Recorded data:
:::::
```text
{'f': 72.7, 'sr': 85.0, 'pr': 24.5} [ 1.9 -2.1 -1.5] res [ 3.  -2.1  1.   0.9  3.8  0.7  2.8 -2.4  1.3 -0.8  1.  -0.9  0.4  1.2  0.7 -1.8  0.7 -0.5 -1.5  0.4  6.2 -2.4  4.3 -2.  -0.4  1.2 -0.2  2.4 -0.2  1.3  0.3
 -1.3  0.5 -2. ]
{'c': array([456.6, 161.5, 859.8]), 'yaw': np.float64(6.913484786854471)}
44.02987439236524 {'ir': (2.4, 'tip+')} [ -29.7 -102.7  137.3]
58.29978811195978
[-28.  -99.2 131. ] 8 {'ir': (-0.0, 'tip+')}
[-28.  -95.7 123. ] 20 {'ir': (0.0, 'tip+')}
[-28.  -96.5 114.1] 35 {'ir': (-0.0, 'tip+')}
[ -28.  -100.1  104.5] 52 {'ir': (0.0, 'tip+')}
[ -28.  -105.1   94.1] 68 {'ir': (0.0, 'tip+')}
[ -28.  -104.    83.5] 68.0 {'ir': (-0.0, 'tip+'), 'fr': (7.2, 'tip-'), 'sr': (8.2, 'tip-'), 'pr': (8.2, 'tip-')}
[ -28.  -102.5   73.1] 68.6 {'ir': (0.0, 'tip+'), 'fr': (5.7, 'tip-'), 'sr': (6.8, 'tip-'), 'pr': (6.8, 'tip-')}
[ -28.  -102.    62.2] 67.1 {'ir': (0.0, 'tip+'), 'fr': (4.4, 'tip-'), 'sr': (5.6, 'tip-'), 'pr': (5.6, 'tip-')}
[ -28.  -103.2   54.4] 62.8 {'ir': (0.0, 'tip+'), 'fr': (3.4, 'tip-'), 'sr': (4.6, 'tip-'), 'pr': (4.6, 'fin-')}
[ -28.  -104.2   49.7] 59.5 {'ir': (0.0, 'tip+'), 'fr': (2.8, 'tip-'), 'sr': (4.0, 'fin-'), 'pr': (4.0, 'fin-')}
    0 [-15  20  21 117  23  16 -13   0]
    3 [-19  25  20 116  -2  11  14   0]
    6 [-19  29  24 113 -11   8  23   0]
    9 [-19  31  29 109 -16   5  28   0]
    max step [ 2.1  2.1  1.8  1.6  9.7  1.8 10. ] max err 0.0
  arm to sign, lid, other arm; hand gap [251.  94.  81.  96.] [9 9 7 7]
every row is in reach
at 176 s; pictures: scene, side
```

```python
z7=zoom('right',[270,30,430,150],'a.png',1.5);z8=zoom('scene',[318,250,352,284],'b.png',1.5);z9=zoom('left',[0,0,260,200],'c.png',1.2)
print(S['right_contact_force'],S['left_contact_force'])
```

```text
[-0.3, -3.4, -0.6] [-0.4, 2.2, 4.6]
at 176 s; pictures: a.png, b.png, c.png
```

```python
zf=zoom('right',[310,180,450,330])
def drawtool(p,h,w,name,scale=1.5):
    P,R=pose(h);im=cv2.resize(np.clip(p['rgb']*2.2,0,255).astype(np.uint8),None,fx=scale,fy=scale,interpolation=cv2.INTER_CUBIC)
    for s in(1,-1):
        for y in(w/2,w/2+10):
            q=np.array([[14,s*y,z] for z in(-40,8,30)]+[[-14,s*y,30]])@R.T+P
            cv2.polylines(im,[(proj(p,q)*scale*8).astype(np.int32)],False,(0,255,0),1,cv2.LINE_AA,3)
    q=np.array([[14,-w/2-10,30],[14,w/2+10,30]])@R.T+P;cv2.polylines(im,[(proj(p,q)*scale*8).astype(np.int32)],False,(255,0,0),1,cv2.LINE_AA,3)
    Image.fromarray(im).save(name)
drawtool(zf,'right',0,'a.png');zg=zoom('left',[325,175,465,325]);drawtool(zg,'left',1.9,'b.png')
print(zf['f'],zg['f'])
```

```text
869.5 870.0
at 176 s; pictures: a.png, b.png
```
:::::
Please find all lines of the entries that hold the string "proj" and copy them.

            cv2.polylines(im,[(proj(p,q)*scale*8).astype(np.int32)],False,(0,255,0),1,cv2.LINE_AA,3)
    q=np.array([[14,-w/2-10,30],[14,w/2+10,30]])@R.T+P;cv2.polylines(im,[(proj(p,q)*scale*8).astype(np.int32)],False,(255,0,0),1,cv2.LINE_AA,3)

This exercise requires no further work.